On September 5, 1826, what is now the oldest Lutheran seminary in the Americas held its first classes with eight students in the small borough of Gettysburg. In 1832, the seminary relocated to Seminary Ridge overlooking Gettysburg, becoming the Lutheran Theological Seminary at Gettysburg.

In July 1863, the seminary's premises and environs became the stage for the Battle of Gettysburg. Schmucker Hall. the original seminary building, is today a museum dedicated to the battle that took place there, the role of faith in freedom in nineteenth century America, and also Civil War medical practices. Schmucker Hall was the largest fixed field hospital at Gettysburg.

=== Lutheran Theological Seminary at Philadelphia ===

Founded by the Ministerium of Pennsylvania in 1864 to preserve both Lutheran identity and the study of and instruction in the German language, the Lutheran Theological Seminary at Philadelphia was first located in the Center City District. It relocated to Mount Airy in 1889, a historic site where the first shots of the American Revolution's Battle of Germantown had been fired a century before.

=== Consolidation ===
The current school was founded on July 1, 2017, as a consolidation of the Lutheran Theological Seminary at Gettysburg and the Lutheran Theological Seminary at Philadelphia. United Lutheran Seminary continues under the charter of Lutheran Theological Seminary at Gettysburg.

The first president of the seminary, Theresa F. Latini, a Presbyterian, was announced on April 20, 2017. Latini's previous experience working for OneByOne, an organization that performed "gay conversion", caused significant controversy and she was fired on March 14, 2018. Her departure prompted allegations of institutional racism from some students and alumni. On May 16, 2018, the seminary board announced the selection of Richard Green as interim president, beginning June 1. After Green left the institution in late November 2019, Angela Zimmann, who was then the seminary's Vice President of Advancement, served as acting president until the arrival of President Erwin in August 2020.

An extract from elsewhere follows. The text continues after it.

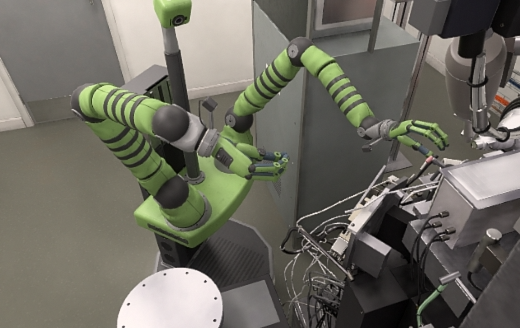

On June 9, 2020, the seminary board announced the election of R. Guy Erwin as president. Erwin was previously bishop of the Southwest California Synod of the ELCA. He is the first Native American bishop and the first openly gay bishop of that church body.

==Campuses==
The Gettysburg campus is mostly in the Gettysburg borough limits, though it has portions in Cumberland Township.

== Accreditation ==
United Lutheran Seminary is accredited by the Commission on Accrediting of the Association of Theological Schools in the United States and Canada and the Middle States Commission on Higher Education.

The following degree programs are approved:

- Masters of Divinity (MDiv)
- Master of Arts in Ministerial Leadership
- Master of Arts in Public Leadership
- Master of Sacred Theology (STM)
- Doctor of Ministry (Dmin)
- Doctor of Philosophy (PhD)

== Notable faculty ==
- Paul Rajashekar (retired)

== Notable affiliations ==
In 1835, Lutheran Theological Seminary at Gettysburg welcomed one of the first African Americans to study theology in America, Daniel Alexander Payne, who later became a bishop in the African Methodist Episcopal Church and the first president of Wilberforce University under AME auspices.

A century after its early integration, Gettysburg was also the first among American Lutheran seminaries to grant tenure to a female professor, Bertha Paulssen. Graduating in 1965 was Elizabeth Platz, the first woman to be ordained (in 1970) by a U.S. Lutheran body.

Following his graduation from the Philadelphia seminary, Franklin Clark Fry was elected to the presidency of the United Lutheran Church, the Lutheran World Federation, and the World Council of Churches. On April 7, 1958, Fry was featured on the cover of TIME.